Giàng Ly Cha ou la renaissance d’un village montagneux de Lai Châu

Il y a deux ans, Giàng Ly Cha, dans la province de Lai Châu, a connu une période de troubles sociaux. Mais grâce à l’attention du Parti et de l’État, le village a retrouvé son calme et les conditions de vie s’y sont nettement améliorées.

>> La "Porte du Ciel" Ô Quy Hô, un site magnifique du Nord-Ouest

>> Le pont en verre de Rông Mây à Lai Châu

Giàng Ly Cha est un village de montagne situé à Lai Châu (Nord).
Photo : Phuong Nga/CVN

“Le chemin qui mène au village de Giàng Ly Cha est raide et sinueux”, avertit Sùng A Chu, président du Comité populaire de la commune de Tà Tông, district de Muong Tè, province de Lai Châu (Nord).

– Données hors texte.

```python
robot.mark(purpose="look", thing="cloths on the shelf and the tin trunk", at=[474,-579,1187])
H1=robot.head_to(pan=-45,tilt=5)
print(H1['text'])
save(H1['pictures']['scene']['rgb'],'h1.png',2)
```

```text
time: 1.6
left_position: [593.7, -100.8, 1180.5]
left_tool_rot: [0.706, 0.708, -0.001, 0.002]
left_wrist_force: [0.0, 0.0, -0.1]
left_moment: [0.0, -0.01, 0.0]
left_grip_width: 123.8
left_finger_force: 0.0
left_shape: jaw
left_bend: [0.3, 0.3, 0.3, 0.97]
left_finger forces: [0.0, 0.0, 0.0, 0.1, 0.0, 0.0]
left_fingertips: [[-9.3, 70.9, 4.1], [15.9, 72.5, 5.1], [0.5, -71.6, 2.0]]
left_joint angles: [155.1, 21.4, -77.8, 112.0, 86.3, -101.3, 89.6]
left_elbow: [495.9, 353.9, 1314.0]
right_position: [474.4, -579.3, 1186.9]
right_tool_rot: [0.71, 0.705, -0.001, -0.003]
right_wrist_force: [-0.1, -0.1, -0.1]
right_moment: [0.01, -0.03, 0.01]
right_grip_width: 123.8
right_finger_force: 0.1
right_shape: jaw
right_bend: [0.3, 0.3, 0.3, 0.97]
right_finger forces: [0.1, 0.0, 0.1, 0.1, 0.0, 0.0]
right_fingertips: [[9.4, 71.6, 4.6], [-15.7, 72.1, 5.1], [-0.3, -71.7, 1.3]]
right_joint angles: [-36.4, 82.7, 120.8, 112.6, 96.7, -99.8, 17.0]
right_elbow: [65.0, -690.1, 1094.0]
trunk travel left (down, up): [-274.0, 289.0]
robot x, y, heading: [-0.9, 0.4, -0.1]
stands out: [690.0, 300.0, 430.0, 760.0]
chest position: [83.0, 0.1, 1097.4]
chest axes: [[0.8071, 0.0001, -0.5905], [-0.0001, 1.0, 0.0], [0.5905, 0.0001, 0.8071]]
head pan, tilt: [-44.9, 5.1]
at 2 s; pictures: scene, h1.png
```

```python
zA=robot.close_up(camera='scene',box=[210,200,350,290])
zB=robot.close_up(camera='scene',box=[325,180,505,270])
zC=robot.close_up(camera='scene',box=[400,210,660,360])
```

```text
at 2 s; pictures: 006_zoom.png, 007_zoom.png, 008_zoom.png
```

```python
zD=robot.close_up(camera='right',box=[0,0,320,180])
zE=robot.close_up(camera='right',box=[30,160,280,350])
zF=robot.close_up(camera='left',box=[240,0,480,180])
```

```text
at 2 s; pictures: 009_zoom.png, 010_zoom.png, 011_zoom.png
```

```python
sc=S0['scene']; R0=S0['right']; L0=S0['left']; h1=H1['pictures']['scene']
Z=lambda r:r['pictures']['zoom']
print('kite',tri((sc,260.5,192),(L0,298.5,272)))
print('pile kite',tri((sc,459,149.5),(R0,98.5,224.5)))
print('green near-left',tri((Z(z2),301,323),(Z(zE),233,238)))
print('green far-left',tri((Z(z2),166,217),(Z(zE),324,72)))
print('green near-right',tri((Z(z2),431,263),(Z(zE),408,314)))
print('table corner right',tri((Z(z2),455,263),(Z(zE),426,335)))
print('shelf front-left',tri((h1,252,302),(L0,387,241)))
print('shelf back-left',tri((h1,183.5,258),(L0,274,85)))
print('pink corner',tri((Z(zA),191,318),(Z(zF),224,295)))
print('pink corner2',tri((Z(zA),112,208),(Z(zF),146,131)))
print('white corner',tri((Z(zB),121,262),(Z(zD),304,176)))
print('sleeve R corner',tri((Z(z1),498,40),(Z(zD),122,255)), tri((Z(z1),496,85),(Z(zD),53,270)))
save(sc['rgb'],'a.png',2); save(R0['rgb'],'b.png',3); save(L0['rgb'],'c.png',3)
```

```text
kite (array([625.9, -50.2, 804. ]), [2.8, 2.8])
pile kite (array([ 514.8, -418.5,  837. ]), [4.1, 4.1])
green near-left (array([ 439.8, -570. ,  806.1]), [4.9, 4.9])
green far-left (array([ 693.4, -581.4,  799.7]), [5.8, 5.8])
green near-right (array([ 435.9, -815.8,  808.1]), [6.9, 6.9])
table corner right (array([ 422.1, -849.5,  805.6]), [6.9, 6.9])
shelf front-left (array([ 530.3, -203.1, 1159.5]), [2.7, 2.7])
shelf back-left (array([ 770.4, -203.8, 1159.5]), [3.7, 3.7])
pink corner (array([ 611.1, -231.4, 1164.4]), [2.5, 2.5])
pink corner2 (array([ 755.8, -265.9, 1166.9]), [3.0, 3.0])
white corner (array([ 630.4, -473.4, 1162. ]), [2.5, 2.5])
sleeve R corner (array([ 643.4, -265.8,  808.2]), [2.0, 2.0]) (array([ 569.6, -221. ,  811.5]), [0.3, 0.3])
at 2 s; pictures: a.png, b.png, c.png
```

Parcourant la route forestière aux multiples virages depuis le cœur de cette commune, nous découvrons Giàng Ly Cha qui s’offre à nous une beauté simple d’un village H’mông. Nous avons l’impression de pénétrer dans un autre monde, à des années-lumière de la vie bruyante et animée du centre de Lai Châu.

Des religions dissidentes

Lù Van Hoàn, chef de la police du district de Muong Tè, nous accueille avec un sourire amical. “Giàng Ly Cha reste encore pauvre, personne ne le nie. Cependant, les conditions de vie des minorités ethniques s’y sont nettement améliorées par rapport à 2020, année où cette localité reculée fut dans la ligne de mire de forces hostiles qui poussèrent des villageois crédules à soutenir la création d’un prétendu +État H’mông+”, dévoile-t-il.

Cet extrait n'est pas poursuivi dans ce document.